Ouvir os discursos dos extremistas é sempre muito desagradável, porque estão o tempo todo inventando, lubridiando, manipulando, mistificando e usando todo tipo de artifício para manter o lumpesinato que os segue ao seu dispor. Os deputados Nikolas Ferreira e Gustavo Gayer, a dupla mais virulenta da extrema-direita atual, abusou da bizarrice, o primeiro afirmando que o Brasil precisa de homens com mais testosterona e o segundo se dirigindo diretamente a Elon Musk em inglês, como se ele fosse o salvador da pátria. A subserviência aos norte-americanos e aos seus valores, deste setor da política brasileira, seria constrangedor em uma sociedade equilibrada e lúcida, mas não é o nosso caso, atualmente. O grande ídolo de pés de barros dos extremistas, une tudo que eles idolatram; riqueza, arrogância e estupidez, por isso continuará recebendo loas dos extremistas e Bolsonaro, agora um conciliador... não se cansa de pedir anistia aos golpistas e de elogiar o empresário sul-africano, a quem chama de “mito da liberdade”. Sabujos!
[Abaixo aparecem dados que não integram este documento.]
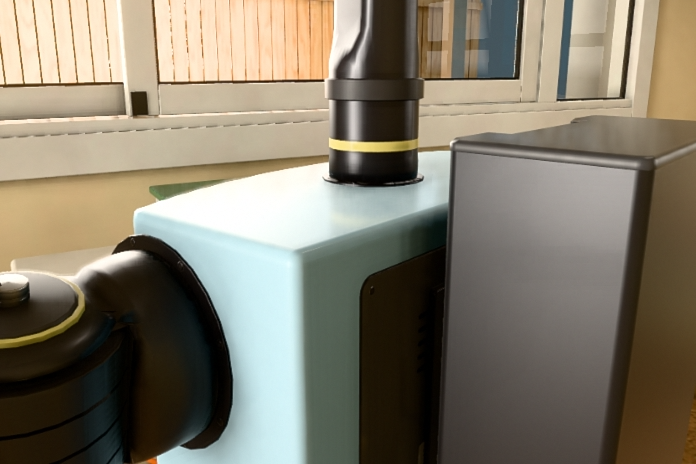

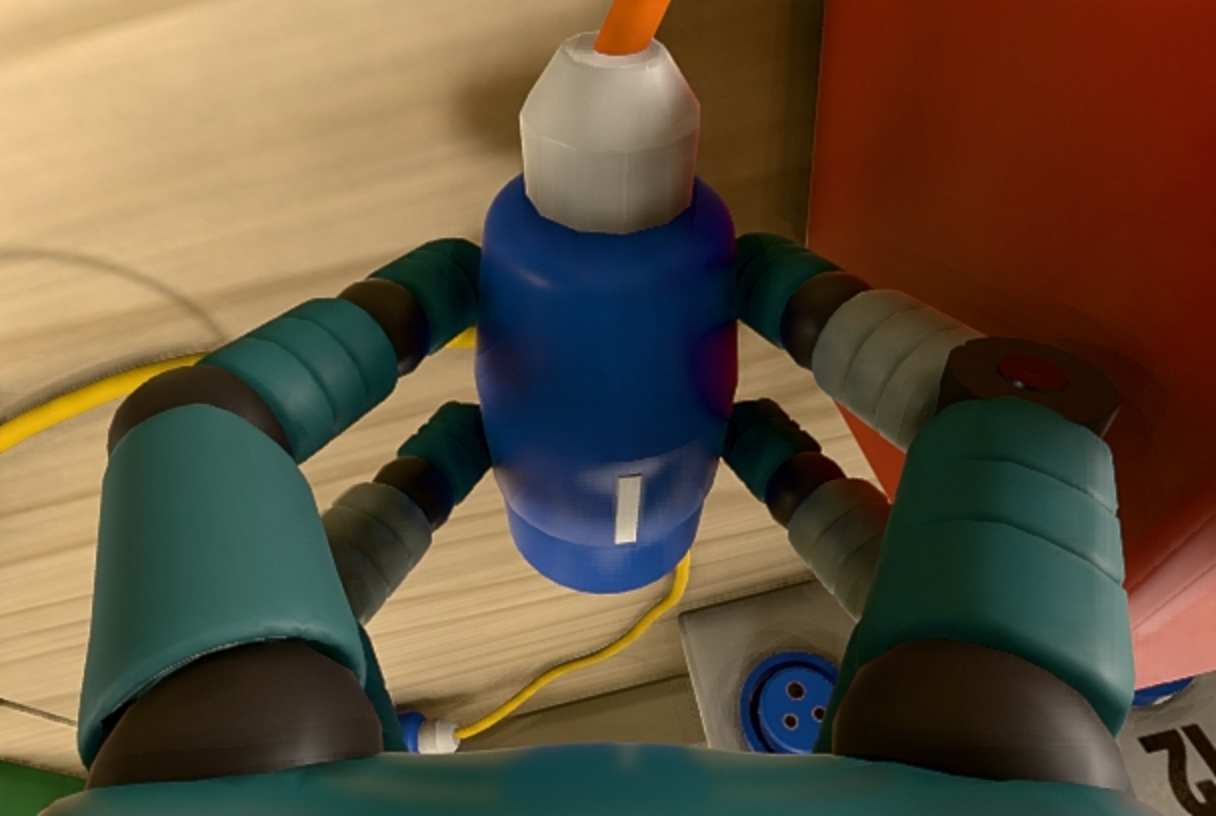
É preciso se salvar, mas a tarefa mais árdua é se salvar de si mesmo, porque para isso é preciso mudar e mudar não é brincadeira não. O mundo chegou ao ponto em que estamos pela iniciativa de poucos e a omissão da maioria, por aqui não é diferente, mesmo que o apresentador do “Real Time With Bill Maher”, Bill Maher, tenha dito que a democracia brasileira está mais aperfeiçoada que a americana, pelos golpistas brasileiros terem recebido punições e os americanos não, mas, na verdade, o Brasil se notabilizou por deixar impune muitos criminosos e por punir desproporcionalmente pessoas desassistidas, então não é à toa a falta de credibilidade da população -que não participa das decisões- aos que estão no comando. O atual governo está quase refém de um Congresso reacionário e truculento e precisa acordar para o fato que a utilização de velhos métodos não funciona mais, é preciso reinventar a Esquerda brasileira.